Annada is a village in Pike County, Missouri, United States. As of the 2020 census, Annada had a population of 14.

==History==
A post office called Annada has been in operation since 1880. The community's name is an amalgamation of the first names of Ann and Ada Jamison, the daughters of a pioneer citizen.

==Geography==

According to the United States Census Bureau, the village has a total area of 0.06 sqmi, all land.

==Demographics==

Historical population
| Census | Pop. | Note | %± |
| 1930 | 72 |  | — |
| 1940 | 110 |  | 52.8% |
| 1950 | 93 |  | −15.5% |
| 1960 | 105 |  | 12.9% |
| 1970 | 109 |  | 3.8% |
| 1980 | 70 |  | −35.8% |
| 1990 | 70 |  | 0.0% |
| 2000 | 48 |  | −31.4% |
| 2010 | 29 |  | −39.6% |
| 2020 | 14 |  | −51.7% |
U.S. Decennial Census

===2010 census===
As of the census of 2010, there were 29 people, 16 households, and 7 families living in the village. The population density was 483.3 PD/sqmi. There were 27 housing units at an average density of 450.0 /sqmi. The racial makeup of the village was 96.6% White and 3.4% African American.

There were 16 households, of which 12.5% had children under the age of 18 living with them, 31.3% were married couples living together, 12.5% had a female householder with no husband present, and 56.3% were non-families. 56.3% of all households were made up of individuals, and 12.5% had someone living alone who was 65 years of age or older. The average household size was 1.81 and the average family size was 2.71.

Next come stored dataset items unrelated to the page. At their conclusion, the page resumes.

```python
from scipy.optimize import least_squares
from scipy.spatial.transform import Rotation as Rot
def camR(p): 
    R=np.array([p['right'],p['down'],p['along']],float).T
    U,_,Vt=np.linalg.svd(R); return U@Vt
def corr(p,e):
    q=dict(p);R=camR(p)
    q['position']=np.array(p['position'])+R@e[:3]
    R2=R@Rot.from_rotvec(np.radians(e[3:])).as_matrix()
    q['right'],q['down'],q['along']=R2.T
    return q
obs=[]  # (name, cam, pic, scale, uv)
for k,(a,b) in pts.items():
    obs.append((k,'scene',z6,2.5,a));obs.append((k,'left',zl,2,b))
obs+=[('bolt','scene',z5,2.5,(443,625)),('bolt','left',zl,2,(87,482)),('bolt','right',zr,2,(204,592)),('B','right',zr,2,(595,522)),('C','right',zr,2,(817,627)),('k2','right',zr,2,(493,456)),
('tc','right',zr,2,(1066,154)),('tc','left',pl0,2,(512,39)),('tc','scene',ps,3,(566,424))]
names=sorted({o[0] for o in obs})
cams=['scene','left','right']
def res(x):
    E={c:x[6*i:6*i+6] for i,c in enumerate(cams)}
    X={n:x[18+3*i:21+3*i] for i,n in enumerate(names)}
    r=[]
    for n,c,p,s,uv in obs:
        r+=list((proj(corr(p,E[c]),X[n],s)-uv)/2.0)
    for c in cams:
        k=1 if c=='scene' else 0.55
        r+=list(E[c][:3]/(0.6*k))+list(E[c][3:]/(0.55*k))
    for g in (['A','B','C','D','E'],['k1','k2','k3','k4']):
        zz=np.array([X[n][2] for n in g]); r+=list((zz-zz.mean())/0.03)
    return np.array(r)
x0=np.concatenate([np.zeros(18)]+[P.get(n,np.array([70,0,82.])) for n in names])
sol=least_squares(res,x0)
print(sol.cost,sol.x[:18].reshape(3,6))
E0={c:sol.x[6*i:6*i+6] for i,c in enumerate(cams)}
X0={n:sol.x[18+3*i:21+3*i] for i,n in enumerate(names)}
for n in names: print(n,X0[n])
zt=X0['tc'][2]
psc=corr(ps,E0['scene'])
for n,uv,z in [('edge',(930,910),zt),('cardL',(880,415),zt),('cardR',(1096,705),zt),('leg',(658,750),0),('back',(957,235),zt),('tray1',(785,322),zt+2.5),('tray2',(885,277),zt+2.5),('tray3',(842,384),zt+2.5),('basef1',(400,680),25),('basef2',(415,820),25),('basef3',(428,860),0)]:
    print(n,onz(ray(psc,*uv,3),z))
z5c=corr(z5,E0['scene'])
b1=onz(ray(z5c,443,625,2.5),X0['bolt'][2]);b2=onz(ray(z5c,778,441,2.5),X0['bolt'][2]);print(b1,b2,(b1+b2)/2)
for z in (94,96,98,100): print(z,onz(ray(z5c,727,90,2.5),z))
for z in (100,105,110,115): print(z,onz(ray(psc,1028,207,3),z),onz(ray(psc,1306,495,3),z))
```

The median age in the village was 45.5 years. 10.3% of residents were under the age of 18; 10.3% were between the ages of 18 and 24; 27.5% were from 25 to 44; 41.2% were from 45 to 64; and 10.3% were 65 years of age or older. The gender makeup of the village was 69.0% male and 31.0% female.

===2000 census===
As of the census of 2000, there were 48 people, 22 households, and 8 families living in the village. The population density was 790.5 PD/sqmi. There were 25 housing units at an average density of 411.7 /sqmi. The racial makeup of the village was 97.92% White, and 2.08% from two or more races.

There were 22 households, out of which 22.7% had children under the age of 18 living with them, 36.4% were married couples living together, and 59.1% were non-families. 54.5% of all households were made up of individuals, and 27.3% had someone living alone who was 65 years of age or older. The average household size was 2.18 and the average family size was 3.67.

In the village, the population was spread out, with 27.1% under the age of 18, 4.2% from 18 to 24, 29.2% from 25 to 44, 20.8% from 45 to 64, and 18.8% who were 65 years of age or older. The median age was 40 years. For every 100 females, there were 182.4 males. For every 100 age 18 and over, there were 218.2 males.

The median income for a household in the village was $25,500, and the median income for a family was $28,333. Males had a median income of $26,250 versus $0 for females. The per capita income for the village was $15,423. There were no families and 15.4% of the population living below the poverty line, including no under eighteens and 50.0% of those over 64.